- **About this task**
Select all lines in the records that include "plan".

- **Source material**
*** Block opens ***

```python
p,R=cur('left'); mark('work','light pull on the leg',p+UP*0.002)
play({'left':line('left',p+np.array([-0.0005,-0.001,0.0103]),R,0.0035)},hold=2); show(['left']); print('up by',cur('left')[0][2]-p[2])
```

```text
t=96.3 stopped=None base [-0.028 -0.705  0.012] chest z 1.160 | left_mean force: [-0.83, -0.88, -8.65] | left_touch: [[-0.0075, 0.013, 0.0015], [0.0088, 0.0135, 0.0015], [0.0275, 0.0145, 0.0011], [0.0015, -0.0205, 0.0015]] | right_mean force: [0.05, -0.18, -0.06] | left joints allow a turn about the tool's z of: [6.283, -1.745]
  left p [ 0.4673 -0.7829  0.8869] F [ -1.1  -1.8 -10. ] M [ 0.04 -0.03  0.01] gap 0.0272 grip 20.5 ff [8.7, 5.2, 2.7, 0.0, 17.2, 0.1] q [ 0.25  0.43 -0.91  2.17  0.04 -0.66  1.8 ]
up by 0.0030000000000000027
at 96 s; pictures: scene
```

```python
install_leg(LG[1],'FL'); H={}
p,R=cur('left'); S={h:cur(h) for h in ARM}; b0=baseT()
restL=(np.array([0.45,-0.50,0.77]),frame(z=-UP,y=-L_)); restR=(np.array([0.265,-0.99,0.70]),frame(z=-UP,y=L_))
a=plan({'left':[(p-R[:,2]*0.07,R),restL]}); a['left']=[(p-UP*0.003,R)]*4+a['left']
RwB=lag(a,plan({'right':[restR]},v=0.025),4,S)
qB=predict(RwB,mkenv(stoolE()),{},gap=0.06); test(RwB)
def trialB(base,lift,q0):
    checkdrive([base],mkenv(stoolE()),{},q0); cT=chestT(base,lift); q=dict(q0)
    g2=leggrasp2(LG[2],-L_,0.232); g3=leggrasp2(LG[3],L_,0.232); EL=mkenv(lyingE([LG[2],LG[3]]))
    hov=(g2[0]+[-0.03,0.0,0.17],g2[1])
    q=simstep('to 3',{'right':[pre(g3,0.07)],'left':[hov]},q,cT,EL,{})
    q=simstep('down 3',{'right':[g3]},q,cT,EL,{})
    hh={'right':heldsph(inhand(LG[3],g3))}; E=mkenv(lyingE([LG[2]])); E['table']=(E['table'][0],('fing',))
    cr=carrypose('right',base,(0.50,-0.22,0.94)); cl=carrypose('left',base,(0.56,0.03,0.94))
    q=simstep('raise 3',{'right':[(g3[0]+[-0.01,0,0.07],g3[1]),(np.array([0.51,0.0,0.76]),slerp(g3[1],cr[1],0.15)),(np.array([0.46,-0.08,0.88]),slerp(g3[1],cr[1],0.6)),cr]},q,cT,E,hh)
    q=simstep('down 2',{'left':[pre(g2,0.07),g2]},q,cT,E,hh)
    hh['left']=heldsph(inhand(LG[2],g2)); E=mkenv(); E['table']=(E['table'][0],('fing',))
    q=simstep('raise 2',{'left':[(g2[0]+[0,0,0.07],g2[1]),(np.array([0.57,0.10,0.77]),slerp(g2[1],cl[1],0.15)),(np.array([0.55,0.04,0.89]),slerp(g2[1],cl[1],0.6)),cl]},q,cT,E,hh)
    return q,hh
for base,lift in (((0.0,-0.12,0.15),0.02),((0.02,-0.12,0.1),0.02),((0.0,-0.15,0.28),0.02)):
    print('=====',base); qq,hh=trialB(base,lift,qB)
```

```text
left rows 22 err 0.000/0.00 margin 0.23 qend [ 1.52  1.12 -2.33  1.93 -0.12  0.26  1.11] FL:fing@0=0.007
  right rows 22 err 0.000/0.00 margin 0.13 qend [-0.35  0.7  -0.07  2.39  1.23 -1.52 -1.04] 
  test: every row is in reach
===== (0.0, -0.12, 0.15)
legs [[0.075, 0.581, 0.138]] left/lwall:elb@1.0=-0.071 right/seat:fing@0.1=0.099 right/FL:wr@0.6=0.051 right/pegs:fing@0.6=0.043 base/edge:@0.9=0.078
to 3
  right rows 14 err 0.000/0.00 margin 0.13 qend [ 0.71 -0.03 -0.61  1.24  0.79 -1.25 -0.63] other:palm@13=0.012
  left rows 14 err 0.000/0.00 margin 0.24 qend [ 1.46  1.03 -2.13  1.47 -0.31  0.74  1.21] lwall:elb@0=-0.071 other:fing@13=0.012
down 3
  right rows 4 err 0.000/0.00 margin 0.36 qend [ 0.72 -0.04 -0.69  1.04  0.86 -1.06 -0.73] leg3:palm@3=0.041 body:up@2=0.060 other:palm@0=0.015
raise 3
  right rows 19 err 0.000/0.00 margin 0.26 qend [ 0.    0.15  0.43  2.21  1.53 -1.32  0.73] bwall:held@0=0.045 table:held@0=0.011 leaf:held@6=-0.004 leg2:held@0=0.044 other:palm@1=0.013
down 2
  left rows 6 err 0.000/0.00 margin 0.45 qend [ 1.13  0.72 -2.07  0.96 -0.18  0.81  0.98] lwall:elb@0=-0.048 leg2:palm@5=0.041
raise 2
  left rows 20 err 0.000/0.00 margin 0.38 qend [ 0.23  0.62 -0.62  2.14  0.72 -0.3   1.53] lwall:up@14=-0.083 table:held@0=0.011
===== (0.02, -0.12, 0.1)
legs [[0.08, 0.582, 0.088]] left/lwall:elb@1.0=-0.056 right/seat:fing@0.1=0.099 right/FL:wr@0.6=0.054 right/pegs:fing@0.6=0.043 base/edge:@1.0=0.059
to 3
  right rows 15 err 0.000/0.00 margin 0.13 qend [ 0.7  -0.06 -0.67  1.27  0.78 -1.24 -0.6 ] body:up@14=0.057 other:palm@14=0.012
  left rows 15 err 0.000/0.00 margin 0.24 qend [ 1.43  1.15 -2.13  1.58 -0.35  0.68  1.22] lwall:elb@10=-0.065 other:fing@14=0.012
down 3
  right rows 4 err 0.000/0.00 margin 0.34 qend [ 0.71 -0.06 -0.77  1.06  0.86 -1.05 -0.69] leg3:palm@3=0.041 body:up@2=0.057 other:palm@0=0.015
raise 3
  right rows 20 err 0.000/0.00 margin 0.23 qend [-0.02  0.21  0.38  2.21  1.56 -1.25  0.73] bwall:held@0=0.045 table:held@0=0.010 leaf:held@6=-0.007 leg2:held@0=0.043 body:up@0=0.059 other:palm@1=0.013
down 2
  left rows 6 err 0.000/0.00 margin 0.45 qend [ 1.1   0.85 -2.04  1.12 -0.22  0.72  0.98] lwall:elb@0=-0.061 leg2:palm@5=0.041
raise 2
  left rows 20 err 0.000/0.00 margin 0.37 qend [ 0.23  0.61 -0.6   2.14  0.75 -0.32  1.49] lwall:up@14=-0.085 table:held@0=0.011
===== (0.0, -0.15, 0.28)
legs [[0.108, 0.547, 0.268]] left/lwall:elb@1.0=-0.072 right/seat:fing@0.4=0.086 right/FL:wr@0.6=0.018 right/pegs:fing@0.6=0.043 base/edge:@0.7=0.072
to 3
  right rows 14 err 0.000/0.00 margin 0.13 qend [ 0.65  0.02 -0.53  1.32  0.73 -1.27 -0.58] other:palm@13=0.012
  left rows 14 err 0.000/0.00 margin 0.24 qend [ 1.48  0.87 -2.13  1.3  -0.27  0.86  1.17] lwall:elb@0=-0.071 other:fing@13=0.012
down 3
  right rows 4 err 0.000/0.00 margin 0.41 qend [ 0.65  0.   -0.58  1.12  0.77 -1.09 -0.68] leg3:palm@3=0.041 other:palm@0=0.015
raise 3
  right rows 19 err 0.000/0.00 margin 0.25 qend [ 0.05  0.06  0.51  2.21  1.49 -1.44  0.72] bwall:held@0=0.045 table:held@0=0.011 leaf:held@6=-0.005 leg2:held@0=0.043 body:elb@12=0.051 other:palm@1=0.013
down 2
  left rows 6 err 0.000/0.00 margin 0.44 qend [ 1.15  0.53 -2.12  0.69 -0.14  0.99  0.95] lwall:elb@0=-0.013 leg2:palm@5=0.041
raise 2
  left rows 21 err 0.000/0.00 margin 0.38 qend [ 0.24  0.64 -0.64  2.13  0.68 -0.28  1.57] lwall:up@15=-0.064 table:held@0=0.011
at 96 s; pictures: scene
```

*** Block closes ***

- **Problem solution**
a=plan({'left':[(p-R[:,2]*0.07,R),restL]}); a['left']=[(p-UP*0.003,R)]*4+a['left']
RwB=lag(a,plan({'right':[restR]},v=0.025),4,S)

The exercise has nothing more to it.